Bingo! Ken Wilson has cut to the chase. Right now, if a Pentecostal Christian finds herself sitting over coffee with a stranger who is, let’s say, an Episcopalian who prefers to attend worship at Christmas and Easter—the unspoken subtext of their conversation is likely to be unfortunate. The Episcopalian is likely to think: She heard God helping her pick out a pair of shoes!?! What a sadly deluded weirdo! Meanwhile, the Pentecostal is thinking: How sad! She calls herself a Christian, but she’s not a real Christian!

What Luhrmann gives us in these 325 pages (along with copious end notes) is a very compelling look at how these more-intensely active Christians train themselves to spot daily signs of God’s presence—and build a congregational culture to reinforce that awareness. These days, learning “spiritual disciplines” and taking “spiritual direction” and recovering “religious traditions” is all the rage. Luhrman is explaining to the less-intense majority of Americans about the disciplines, directions and traditions used by these the more-intense Christian minority.
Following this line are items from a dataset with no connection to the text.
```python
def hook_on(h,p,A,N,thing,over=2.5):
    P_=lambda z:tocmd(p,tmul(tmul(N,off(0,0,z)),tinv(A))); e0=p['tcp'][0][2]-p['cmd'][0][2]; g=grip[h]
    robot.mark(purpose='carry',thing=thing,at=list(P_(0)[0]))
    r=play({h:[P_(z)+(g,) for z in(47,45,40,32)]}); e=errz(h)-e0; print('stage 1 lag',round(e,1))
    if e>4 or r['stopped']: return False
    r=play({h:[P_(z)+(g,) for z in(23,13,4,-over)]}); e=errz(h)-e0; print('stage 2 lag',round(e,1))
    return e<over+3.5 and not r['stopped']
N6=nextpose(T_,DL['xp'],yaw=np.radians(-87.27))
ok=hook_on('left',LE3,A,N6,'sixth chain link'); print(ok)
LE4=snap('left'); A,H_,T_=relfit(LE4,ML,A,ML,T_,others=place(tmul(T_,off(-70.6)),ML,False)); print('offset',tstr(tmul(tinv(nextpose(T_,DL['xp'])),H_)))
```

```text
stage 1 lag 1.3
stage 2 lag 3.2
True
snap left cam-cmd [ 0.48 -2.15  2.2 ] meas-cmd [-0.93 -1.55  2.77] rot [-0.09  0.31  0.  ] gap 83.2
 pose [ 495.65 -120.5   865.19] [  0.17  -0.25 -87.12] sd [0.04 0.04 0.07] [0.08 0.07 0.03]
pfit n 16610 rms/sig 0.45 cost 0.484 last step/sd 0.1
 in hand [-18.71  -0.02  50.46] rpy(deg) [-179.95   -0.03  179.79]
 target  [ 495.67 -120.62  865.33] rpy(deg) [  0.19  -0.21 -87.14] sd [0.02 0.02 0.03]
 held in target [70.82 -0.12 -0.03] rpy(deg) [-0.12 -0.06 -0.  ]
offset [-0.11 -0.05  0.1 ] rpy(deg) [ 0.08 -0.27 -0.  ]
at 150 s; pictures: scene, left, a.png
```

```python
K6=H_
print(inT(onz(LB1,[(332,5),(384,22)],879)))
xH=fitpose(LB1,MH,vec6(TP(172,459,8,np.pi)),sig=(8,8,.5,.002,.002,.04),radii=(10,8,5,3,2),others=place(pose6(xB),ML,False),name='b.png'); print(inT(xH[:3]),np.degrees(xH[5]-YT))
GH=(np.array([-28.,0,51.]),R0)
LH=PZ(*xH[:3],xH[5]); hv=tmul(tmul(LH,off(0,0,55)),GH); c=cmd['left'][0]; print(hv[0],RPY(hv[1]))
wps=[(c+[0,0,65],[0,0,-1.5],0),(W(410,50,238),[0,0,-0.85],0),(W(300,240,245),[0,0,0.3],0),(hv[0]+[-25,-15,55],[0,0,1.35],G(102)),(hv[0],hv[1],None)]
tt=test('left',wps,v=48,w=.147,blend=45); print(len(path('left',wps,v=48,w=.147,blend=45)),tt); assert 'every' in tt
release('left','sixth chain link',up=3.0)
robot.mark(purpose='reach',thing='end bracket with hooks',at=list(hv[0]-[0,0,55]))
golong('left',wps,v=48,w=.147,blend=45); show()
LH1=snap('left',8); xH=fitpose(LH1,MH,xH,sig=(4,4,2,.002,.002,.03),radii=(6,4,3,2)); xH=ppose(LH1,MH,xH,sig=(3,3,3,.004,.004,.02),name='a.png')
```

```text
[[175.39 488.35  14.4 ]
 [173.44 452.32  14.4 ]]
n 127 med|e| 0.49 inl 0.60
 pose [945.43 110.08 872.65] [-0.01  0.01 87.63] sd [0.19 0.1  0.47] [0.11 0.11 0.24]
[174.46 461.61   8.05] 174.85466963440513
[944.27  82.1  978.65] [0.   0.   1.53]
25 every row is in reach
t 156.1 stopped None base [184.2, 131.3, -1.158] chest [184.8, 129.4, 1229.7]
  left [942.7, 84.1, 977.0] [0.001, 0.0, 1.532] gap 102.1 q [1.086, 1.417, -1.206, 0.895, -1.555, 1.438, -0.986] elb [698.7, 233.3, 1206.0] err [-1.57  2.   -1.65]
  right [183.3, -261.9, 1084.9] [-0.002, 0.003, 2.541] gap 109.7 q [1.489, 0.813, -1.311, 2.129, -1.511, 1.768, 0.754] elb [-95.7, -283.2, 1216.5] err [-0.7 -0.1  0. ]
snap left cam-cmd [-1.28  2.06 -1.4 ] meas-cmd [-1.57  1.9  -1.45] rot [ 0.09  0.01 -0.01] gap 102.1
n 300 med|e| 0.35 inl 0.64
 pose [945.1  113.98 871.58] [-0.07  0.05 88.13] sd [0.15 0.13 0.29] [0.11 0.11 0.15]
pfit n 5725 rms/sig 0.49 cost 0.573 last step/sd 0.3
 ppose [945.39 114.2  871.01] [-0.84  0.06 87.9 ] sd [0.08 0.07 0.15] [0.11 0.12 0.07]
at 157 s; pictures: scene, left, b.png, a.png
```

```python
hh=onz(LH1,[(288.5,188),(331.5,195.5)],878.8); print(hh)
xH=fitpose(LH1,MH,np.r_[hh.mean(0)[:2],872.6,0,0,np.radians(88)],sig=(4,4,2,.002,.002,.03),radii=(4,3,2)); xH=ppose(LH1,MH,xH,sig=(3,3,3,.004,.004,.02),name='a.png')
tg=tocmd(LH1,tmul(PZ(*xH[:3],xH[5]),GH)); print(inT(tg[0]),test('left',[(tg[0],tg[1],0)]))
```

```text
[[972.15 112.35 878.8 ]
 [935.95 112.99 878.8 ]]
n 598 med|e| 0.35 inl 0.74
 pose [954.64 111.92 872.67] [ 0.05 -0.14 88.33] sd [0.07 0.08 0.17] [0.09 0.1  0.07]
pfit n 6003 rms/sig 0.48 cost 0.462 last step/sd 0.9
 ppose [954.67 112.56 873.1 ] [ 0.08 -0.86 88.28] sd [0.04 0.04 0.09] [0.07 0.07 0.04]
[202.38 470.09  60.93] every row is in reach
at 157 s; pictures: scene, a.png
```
She does this by telling us lots of fascinating stories about people she has met, along the way. Although her book is based on painstaking research and mountains of detailed notes (she actually stresses that her notes formed an overwhelming pile), Luhrmann is not drawing hard-and-fast conclusions. This is not an article in a scientific journal. Rather, she closes her book inviting more research into this process that involves millions upon millions of men and women. She invites us to keep discussing these issues.

In fact, she raises tantalyzing questions that are perfect for group discussion. Late in the book, for example, she speculates that the ever-growing power of multi-media devices in our lives means “we practice living in multiple realities” every day. Perhaps our entire culture is training us to more easily appreciate mind-bending experiences—perhaps even opening us more easily to mysticism. If that sounds crazy, just jump back and read our 2009 interview with Catholic Father Thomas Keating—the godfather of contemplative centering prayer for Christians—in which we talked with Keating about his decision to produce a multimedia set of training materials. When Keating does this, we praise it as a revival of traditional Christian wisdom. Luhrmann is simply arguing that Pentecostals aren’t weirdos—they’re simply training themselves to experience God’s presence in their own distinctive ways.

Borrowing from St. Paul’s famous 1st letter to the Corinthians, Luhrmann writes: “We see through a glass darkly. There is much we do not know, even now, about spiritual experience. … The goal of this book is simply to help readers understand the problem of presence more deeply, to understand why it is a problem—why it can be hard for Christians to know when God has spoken—and to explain how, in this day and age, people are nonetheless able to identify that presence to experience it as real.”